- Born: July 14, 1838 Boston, Massachusetts, U.S.
- Died: January 27, 1925 (aged 86) Philadelphia, Pennsylvania, U.S.
- Occupations: Chemist Metallurgist Mining engineer Electrical engineer
- Board member of: AIEE
- Spouse: Anna Tait Swan (d. 1909)

= Nathaniel S. Keith =

American chemist & inventor (1838-1925)

Nathaniel Shepard Keith (July 14, 1838 - January 27, 1925) was an American manufacturer, chemist, inventor, writer, and electrical engineer. Keith was born in Boston, Massachusetts, and worked in his fathers laboratory. He was instrumental in designing, manufacturing, and installing the original electric lighting and power system in San Francisco, California. In 1884 he became editor of Electric World, co-founded the American Institute of Electrical Engineers (AIEE) and served as the first secretary of the organization. The AIEE merged with other societies in 1963 to become the IEEE, the Institute of Electrical and Electronics Engineers.

== Biography ==
N. S. Keith grew up experimenting in his father's laboratory in New York City. He was educated in the common schools of Dover, N. H. and New York City, and attended the New York University Medical School, but never practiced medicine. He also learned the basics of chemistry in the laboratory of his father, Bethuel Keith & Co., a physician and chemist in drug manufacturer (Bethuel Keith 1811-1884). In 1860, at age 22, he followed the Pikes Peak Gold Rush to Colorado where he spent nearly a decade mining and milling in the Central City-Blackhawk area. He experimented with various processes to work the rebellious gold ores (see "Ore Roasting Furnace" Patent No. 36437, Sept 9, 1862). Although the "Keith Process" of ore crushing and smelting worked in the laboratory, he failed to perfect the system on an industrial scale. He was superintendent of several mining operations, including the well known Mammoth mine, which closed when the vein pinched out.

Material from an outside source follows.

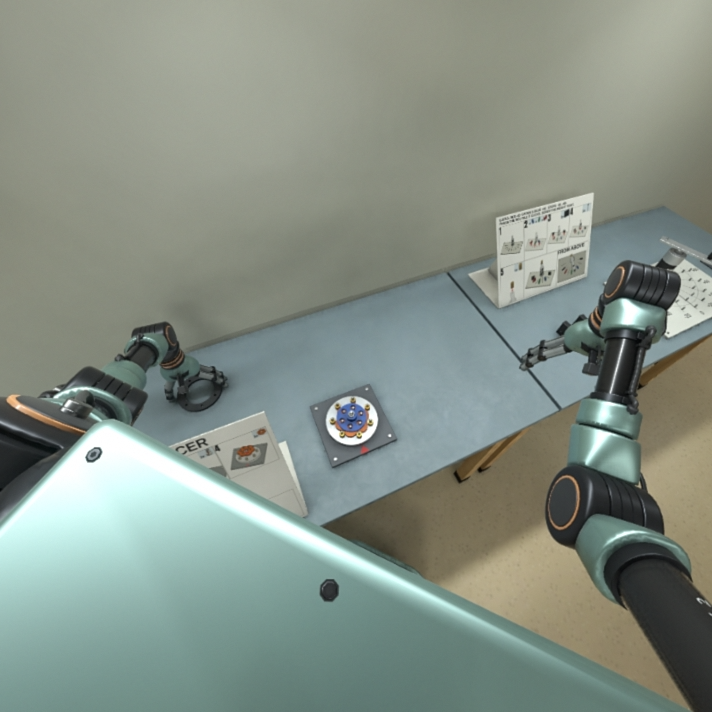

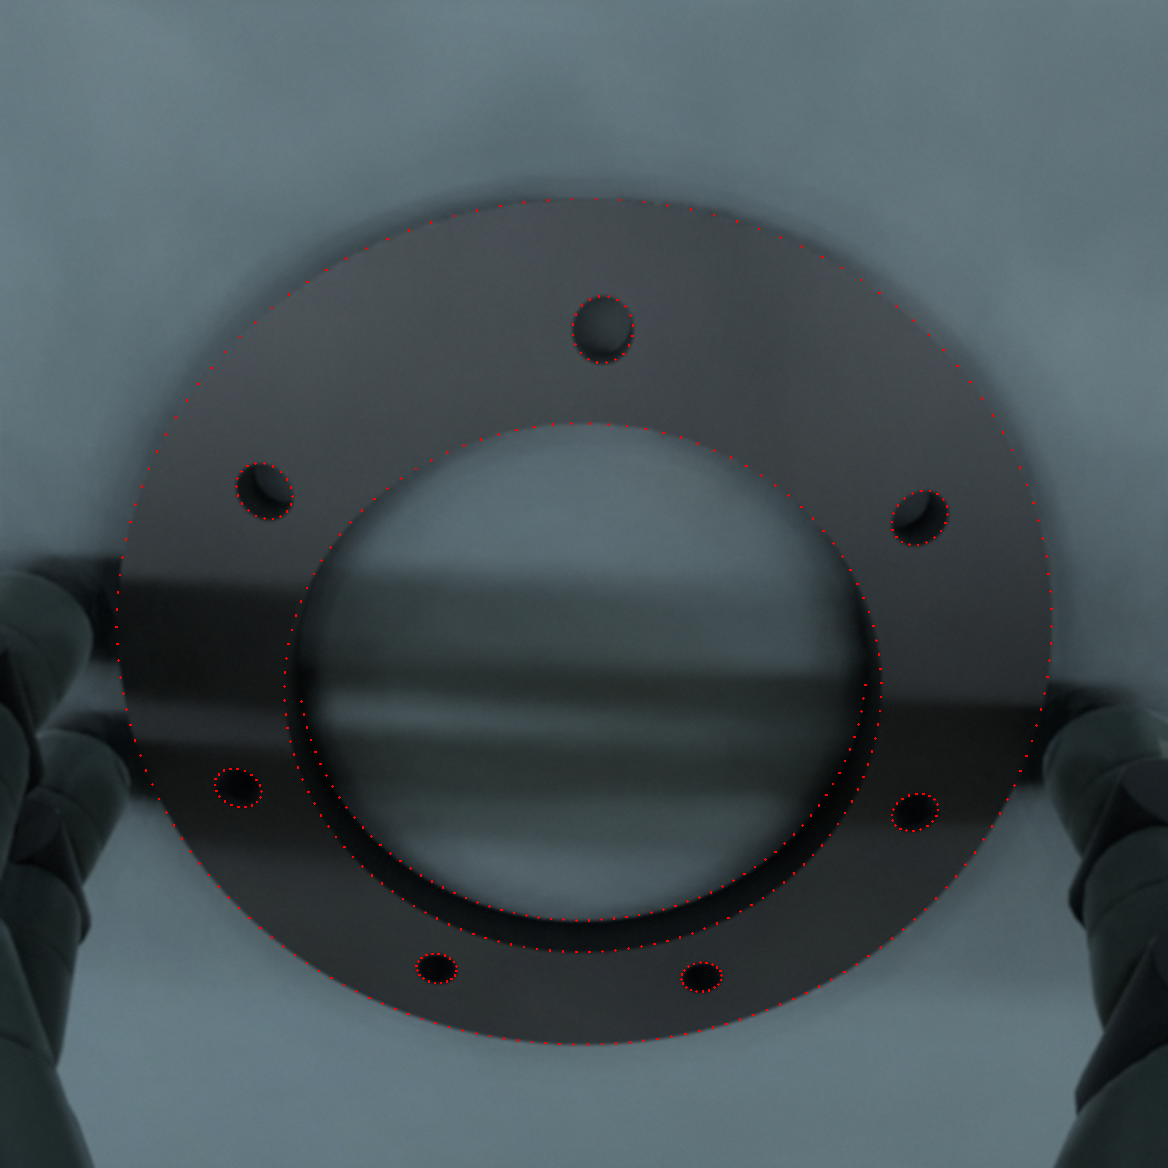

Returning to the East by 1870, he became a respected New York City chemist and began experimenting with electricity. He operated nickel plating works in Newark and patented a method to remove tin from scrap, patented in 1876. He also patented early electric lights and motors, among the earliest patents. He was active in professional organizations, being a co-founder of the American Institute of Electrical Engineers and editor and founder of Electronic World. At the same time he authored Magnetic and Dynamo-Electric Machines (1884) and translated German texts on electric motors. Lured West again, in 1884 he built the first electric plant for San Francisco. Between 1884 and 1893 he was among the first to apply electricity to mining, especially electro-metallurgy. Located in San Francisco he served as consultant to mining companies across the West. He would also patent several more pieces of mine machinery (a ball crusher [the "Keith Pulverizer"]) and amalgamation equipment (the commonly used centrifugal electrical amalgamation machine). In San Francisco, he also sold electric motors to meet burgeoning demand, but sold out with the crash of 1893.

During much of 1893-1897 he was in England trying to promote his electro-metallurgical process for the extraction of precious metals from their ores. He returned to the United States and became an advisor to Thomas Edison, based in Philadelphia. He worked on the ill-fated electro-magnetic mining operations funded by Edison. He also worked on electric extraction of copper from its ores, helping organize a company to test his process in the old copper mines of New Jersey. At the time of his death he was still director or officer in a number of mining companies, including the Metals Recovery Company and the American Mines & Venture Corporation.

He married Anna Tait Swan in New York in 1860 and all three of their daughters were born in Black Hawk, Colorado—Virginia (1862), Harriet (1866), and Elma (1867). None married, but taught in a college in New York City. Anna Keith died July 2, 1909, in Philadelphia. Nathaniel Shepard Keith died January 27, 1925, in Philadelphia.